Eventi, distinguished lectures e seminari

Venerdì 4 Dicembre, alle ore 17:00, Jessica Tierney (Department of Geosciences, Univerity of Arizona , Tucson, USA), terrà un seminario dal titolo:

Past climates inform our future


Questi sono i link per accedere al webinar di Jessica Tierney sulla piattaforma Zoom e sul canale youtube del DiSTAR:

Join Zoom Meeting
Meeting ID: 825 8182 9058

Passcode: 8v3Q3W

Diretta Youtube

https://youtu.be/IB_BMwDL0RU    

Abstract

As the world warms, there is a profound need to improve projections of climate change. Although the latest Earth system models offer an unprecedented number of features, fundamental uncertainties continue to cloud our view of the future. Past climates provide the only opportunity to observe how the Earth system responds to high carbon dioxide, underlining a fundamental role for paleoclimatology in constraining future climate change. In this webinar, Jessica will review the relevancy of paleoclimate information for climate prediction and discuss the prospects for emerging methodologies to further insights gained from past climates. She will show how advances in proxy methods and interpretations pave the way for the use of past climates for model evaluation. 

 

Biosketch

Jessica Tierney holds a PhD in Paleoclimatology and Organic geochemistry from the Brown University. From Rhode Island she moved at the Lamont Doherty Earth Observatory (Columbia University) as a postdoctoral fellow and then at the Woods Hole Oceanographic Institution as an Assistant Scientist. She is now Associate Professor with tenure at the Department of Geosciences University of Arizona (Tucson, USA). Jessica is a climate scientist, paleoclimatologist & leaf wax isotope expert. She combines geochemical proxy and model investigation to reconstruct past climates. She started on Quaternary climates of tropical Africa, working especially on the paleoclimatic archive of lake sediments.

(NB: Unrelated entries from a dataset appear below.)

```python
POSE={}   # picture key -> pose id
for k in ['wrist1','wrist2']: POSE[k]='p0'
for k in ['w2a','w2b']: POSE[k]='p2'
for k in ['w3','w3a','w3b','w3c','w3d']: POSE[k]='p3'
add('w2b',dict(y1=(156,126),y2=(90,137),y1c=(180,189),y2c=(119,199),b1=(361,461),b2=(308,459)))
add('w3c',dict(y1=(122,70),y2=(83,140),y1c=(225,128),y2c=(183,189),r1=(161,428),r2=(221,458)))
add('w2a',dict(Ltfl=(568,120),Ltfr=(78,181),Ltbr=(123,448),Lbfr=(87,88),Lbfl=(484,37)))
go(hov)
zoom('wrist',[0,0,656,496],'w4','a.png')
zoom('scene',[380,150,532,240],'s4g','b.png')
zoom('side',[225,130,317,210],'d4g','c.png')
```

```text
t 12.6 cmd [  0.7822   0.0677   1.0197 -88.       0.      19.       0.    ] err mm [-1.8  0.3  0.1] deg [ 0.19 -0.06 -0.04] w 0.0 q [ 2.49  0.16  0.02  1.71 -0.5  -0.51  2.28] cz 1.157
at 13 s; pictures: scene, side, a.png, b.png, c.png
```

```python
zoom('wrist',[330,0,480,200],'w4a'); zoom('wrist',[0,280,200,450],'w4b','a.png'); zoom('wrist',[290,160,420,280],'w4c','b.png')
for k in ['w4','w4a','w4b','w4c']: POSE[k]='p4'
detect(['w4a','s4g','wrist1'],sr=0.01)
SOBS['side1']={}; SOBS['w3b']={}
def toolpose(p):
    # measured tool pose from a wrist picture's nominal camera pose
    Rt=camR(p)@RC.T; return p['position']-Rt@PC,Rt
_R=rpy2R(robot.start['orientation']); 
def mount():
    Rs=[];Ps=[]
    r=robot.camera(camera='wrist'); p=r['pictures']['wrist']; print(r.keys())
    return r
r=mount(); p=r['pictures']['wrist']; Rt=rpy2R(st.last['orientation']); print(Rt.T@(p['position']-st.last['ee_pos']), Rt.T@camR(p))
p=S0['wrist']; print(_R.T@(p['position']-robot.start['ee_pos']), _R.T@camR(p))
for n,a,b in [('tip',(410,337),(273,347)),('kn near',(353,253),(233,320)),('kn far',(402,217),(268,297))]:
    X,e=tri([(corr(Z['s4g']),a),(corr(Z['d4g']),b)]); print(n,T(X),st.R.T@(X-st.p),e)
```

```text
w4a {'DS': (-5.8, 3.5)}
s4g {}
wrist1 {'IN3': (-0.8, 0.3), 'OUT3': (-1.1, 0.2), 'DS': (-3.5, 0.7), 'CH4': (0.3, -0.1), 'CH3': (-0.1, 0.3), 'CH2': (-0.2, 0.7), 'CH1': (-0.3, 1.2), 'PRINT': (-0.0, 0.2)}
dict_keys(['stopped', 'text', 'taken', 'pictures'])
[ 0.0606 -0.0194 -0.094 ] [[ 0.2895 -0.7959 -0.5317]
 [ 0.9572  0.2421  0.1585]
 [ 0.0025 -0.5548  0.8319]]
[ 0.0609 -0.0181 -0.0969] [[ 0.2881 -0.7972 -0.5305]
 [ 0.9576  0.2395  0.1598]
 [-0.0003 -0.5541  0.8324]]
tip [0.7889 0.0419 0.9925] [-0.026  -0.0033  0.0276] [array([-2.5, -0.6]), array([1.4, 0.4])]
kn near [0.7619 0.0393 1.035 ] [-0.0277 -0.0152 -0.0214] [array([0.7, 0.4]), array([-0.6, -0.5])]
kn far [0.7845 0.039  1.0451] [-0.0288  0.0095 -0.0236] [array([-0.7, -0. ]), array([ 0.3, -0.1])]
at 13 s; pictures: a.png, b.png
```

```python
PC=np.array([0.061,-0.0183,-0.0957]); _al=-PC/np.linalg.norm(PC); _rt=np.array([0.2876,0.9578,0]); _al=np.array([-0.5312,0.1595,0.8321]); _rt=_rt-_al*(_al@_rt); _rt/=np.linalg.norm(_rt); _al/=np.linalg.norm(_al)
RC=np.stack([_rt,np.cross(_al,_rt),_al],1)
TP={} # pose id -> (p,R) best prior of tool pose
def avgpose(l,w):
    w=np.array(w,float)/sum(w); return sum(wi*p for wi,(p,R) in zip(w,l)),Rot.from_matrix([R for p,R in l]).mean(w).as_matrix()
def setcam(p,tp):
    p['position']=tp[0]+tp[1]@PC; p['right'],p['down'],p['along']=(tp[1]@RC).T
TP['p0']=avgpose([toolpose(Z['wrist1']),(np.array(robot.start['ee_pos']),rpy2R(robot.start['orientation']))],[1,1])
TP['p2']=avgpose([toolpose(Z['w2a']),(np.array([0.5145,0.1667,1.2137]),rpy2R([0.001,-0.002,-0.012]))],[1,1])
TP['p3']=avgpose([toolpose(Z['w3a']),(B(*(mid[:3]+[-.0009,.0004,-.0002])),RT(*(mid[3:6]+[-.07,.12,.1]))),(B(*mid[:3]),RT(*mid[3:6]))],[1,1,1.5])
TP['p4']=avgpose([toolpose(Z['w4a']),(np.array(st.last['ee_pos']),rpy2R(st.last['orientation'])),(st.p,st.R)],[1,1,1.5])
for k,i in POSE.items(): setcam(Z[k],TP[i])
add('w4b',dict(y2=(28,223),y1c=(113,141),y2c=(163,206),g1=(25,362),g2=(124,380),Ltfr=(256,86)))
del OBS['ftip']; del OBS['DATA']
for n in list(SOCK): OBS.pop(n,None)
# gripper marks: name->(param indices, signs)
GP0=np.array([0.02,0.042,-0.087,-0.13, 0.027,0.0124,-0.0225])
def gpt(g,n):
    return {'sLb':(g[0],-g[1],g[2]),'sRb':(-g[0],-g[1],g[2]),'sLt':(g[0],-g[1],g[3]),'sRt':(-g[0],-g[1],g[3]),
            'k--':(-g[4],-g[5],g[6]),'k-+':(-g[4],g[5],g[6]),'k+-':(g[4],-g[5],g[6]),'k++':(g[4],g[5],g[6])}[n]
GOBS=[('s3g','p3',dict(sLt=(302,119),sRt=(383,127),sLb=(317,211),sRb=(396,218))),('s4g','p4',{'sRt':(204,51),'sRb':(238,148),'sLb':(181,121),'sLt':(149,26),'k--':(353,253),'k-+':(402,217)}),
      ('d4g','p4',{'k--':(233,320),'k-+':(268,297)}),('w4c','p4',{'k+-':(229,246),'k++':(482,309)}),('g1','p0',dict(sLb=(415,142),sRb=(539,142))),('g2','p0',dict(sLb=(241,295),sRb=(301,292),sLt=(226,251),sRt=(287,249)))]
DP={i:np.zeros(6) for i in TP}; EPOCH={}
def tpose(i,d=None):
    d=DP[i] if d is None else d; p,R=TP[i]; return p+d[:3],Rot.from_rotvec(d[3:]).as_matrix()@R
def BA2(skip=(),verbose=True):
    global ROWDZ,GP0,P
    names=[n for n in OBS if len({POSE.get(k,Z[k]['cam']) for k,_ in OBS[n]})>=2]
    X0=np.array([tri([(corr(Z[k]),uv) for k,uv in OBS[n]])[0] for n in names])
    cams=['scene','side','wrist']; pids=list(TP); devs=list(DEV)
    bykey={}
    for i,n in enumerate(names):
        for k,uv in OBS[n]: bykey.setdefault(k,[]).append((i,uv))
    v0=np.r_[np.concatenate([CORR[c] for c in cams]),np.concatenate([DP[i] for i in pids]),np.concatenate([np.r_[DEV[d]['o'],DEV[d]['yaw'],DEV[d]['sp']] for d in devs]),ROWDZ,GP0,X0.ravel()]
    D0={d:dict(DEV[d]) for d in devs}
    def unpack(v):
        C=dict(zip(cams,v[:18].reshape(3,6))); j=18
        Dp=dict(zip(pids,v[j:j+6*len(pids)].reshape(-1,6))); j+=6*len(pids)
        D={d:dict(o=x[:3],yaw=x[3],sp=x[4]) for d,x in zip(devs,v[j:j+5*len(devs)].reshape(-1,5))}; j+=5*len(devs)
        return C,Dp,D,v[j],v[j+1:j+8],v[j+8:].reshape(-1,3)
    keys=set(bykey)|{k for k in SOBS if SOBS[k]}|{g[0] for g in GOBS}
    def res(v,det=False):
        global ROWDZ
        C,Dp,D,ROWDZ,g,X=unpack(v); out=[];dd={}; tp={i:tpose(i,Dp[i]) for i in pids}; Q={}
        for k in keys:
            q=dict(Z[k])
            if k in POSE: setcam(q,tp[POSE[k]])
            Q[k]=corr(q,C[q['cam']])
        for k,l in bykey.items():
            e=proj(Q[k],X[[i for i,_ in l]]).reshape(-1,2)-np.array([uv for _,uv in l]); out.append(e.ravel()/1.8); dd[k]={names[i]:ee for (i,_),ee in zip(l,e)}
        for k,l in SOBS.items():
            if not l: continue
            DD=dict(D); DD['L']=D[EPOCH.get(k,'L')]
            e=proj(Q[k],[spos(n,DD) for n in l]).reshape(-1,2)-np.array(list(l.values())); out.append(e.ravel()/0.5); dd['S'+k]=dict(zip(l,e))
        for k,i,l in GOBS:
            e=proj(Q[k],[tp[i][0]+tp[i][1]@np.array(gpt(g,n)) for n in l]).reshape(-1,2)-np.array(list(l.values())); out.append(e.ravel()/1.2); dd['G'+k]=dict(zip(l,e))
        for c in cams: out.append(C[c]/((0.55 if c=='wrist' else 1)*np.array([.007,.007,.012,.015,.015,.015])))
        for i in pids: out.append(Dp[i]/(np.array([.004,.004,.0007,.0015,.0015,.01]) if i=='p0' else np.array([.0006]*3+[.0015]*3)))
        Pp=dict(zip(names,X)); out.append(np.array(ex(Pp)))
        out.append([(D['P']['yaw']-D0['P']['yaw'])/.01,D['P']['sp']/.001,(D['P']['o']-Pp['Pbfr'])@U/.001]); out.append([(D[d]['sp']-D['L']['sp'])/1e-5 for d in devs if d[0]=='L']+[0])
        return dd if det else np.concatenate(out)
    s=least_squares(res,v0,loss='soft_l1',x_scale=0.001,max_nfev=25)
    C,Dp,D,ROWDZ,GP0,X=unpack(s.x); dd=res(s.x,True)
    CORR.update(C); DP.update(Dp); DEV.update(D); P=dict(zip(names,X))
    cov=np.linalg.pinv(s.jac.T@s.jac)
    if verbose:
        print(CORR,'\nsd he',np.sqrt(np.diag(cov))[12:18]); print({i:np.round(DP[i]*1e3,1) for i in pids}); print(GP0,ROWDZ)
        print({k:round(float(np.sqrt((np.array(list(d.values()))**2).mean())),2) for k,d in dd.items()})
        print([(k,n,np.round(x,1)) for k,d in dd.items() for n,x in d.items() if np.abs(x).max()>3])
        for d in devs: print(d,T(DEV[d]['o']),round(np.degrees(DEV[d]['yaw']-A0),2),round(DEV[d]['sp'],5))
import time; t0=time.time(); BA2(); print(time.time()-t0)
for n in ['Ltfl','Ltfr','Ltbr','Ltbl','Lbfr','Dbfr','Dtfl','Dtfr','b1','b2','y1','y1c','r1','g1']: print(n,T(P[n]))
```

Then she focused mainly on using paleoclimate archives to study climate sensitivity, working on the PETM and Eocene hyperthermals, on the Pliocene warm period and on the Last Glacial Maximum.

Jessica was awarded a James B. Macelwane Medal for early career scientists (American Geophysical Union) in 2014, a Pieter Schenck Award from the European Association of Organic Geochemists in 2015 and a Packard fellowship in Science and Engineering, also in 2015.